BYT belongs to the family of complex perovskite [14] oxides. This family group has attracted a lot of attention due to the presence of a large number of oxide materials which can be formed [15]. The long-range order of the crystal lattice is responsible for several properties in these complex perovskites [14, 15] such as the high dielectric permittivity [16, 17]. On the other hand, the extrinsic giant dielectric permittivity frequency observed in related perovskites such as \(\hbox {CaCu}_{3}\hbox {Ti}_{4}\hbox {O}_{12}\) (CCTO) [18] is a consequence of semiconducting grains limited by insulating grain boundaries which act as a kind of barrier to the free carriers motion inside the grains [19, 20, 21]. The dielectric relaxation at these barriers of charge is well described by the Maxwell–Wagner (M–W) polarization model [22, 23, 24].

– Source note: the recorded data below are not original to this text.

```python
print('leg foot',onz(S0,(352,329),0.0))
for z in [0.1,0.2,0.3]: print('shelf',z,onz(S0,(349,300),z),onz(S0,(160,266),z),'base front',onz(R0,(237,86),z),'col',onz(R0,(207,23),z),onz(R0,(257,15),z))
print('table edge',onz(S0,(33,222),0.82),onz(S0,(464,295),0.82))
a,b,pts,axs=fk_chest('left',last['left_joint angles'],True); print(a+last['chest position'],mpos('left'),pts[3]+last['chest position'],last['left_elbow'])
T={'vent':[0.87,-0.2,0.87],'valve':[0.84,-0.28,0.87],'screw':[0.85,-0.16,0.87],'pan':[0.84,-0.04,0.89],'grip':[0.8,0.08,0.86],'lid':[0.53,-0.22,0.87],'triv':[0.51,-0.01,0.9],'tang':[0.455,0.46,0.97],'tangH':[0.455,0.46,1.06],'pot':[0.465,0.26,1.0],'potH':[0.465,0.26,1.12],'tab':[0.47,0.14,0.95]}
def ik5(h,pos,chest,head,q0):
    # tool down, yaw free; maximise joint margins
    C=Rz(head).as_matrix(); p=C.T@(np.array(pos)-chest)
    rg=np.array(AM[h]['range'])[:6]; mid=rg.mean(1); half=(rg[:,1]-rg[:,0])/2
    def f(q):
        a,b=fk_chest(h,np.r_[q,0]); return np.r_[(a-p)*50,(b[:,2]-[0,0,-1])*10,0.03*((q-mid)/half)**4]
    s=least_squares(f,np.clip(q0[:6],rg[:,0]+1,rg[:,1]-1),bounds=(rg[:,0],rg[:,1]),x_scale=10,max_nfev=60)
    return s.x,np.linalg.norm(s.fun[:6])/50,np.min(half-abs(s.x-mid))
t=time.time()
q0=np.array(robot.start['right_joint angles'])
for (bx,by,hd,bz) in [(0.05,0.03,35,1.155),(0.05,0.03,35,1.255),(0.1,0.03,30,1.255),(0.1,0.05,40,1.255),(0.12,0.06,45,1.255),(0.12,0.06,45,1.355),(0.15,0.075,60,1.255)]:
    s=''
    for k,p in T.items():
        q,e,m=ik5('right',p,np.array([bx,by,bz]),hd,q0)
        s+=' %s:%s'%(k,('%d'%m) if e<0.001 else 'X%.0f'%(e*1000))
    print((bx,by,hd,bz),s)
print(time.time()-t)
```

Since BYT appears as a secondary phase in Ta-doped Y123 [1], it suggests to one that Copper should have some solubility in the BYT complex perovskite, such as the \(\hbox {Ba}_{2}\hbox {Y}_{1-x}\hbox {Cu}_{x}\hbox {WO}_{6-y}\) system already reported [25]. This paper presents the first investigation of the physical properties of \(\hbox {Ba}_{2}\hbox {Y}_{1-x}\hbox {Cu}_{x}\hbox {TaO}_{6-y}\) system for 0.00 \(\le x \le\) 0.50. Our results demonstrate that the sintering process, crystal structure, and dielectric relaxation change are dependent of the sample composition. We also show that copper enhances the dielectric constant of BYT ceramics and leads to interfacial Maxwell–Wagner polarization at the grain boundaries. The extrinsic effects induced by Cu turn \(\hbox {Ba}_{2}\hbox {Y}_{1-x}\hbox {Cu}_{x}\hbox {TaO}_{6-y}\) ceramics new candidates for some applications in electronic devices.

2 Experimental procedure

Ceramics of \(\hbox {Ba}_{2}\hbox {Y}_{1-x}\hbox {Cu}_{x}\hbox {TaO}_{6-y}\) (0.00 \(\le\) x \(\le\) 0.50) were prepared by the standard solid state reaction method using BaCO\(_{3}\) (Sigma-Aldrich, 99.95%) \(\hbox {Y}_{2}\hbox {O}_{3}\) (Sigma-Aldrich, 99.99%) \(\hbox {Ta}_{2}\hbox {O}_{5}\) (Cerac, 99.99%) and CuO (Sigma-Aldrich, 99.99%) powders. For each stoichiometry, powders were ball milled for about 12 h, then calcined at \(950\,^{\circ }\hbox {C}\) in the air during 96 h. Approximately 10% in mass of polyvinyl alcohol (PVA) binder additive was added to the powders, and disk pellets with about 8 mm in diameter and 2 mm in thickness were pressed uniaxially. These pellets were annealed at \(500\,^{\circ }\hbox {C}\) for 1 hour to decompose the organic PVA [26], and thereafter sintered in air at 1250 to \(1400\,^{\circ }\hbox {C}\) for up to 120 h. The microstructure of ceramics was analyzed by scanning electron microscopy (SEM).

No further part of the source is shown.